The area under the curve from 3 to -3 is the integral of (x^2+a)dx from 3 to -3. integ(3,-3)(x^2)=18. The total area is 36, so the remainng 18 is contributed by integ(3,-3)(a) which is equal to 6a. 6a=18 or a=3.

We know that the function $f(x)=x^2 +a$ is even because $f(3)=f(-3)=9+a$ . Because of this, $\int_{0}^{3} \! f(x) \, \mathrm{d}x=\int_{-3}^{0} \! f(x) \, \mathrm{d}x$ , and we can then get $\int_{-3}^{3}\! f(x) \, \mathrm{d}x=2\int_{0}^{3}\! f(x)\, \mathrm{d}x$ . Because $a$ is a constant it will raise the function $x^2$ on the y-axis, meaning that it will change the area under the curve by $a(3--3)$ . We then get $\int_{-3}^{3}\! x^2+a\, \mathrm{d}x=\int_{-3}^{3}\! x^2\, \mathrm {d}x+a(3--3)=18+6a=36, 6a=18, a=\boxed{3}$ .

afta integrating x^2+a w.r.t x; we have: (x^3)/3+ax , substituting limits from -3 to 3 for x; we get: 18+6a=36, solving for a.... we get a=3.

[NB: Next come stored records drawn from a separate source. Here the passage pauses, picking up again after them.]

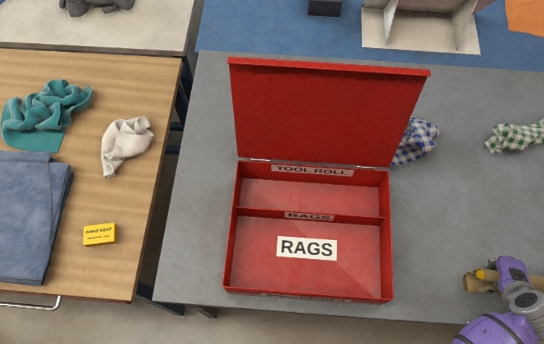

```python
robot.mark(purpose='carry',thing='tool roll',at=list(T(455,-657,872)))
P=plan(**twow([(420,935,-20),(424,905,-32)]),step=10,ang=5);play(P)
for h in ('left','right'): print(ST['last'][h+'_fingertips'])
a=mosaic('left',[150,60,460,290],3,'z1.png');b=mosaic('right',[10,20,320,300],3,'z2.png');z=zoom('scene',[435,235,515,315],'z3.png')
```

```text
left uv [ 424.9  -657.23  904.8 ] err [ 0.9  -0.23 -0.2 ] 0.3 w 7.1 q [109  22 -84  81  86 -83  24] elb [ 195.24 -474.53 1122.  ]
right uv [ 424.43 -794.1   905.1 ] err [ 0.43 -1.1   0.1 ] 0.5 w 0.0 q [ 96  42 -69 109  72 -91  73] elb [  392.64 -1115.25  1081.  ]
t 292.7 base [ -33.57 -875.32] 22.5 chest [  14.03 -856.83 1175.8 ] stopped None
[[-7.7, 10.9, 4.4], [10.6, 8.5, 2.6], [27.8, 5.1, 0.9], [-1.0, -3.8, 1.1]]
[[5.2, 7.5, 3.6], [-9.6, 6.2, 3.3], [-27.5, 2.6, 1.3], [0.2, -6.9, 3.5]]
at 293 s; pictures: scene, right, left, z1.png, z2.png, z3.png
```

Solving By Integrals We Get 6a=18......Which Gives a=3

This problem is a simple matter of setting up an integral from -3 to 3, and working from there. That being done, it comes out looking something like (1/3)x^3 +3ax ] from (-3, 3). Since the integral is solved by substituting top value minus the bottom value for all the X's, you then set it equal to 36 and end up with the equation: 9 + 3a + 9 + 3a = 36, which becomes 18 + 6a = 36. This is probably the most difficult part, as algebra is mind bogglingly difficult, but after a few hours I managed to simplify it to 6a = 18, and ultimately get a = 3.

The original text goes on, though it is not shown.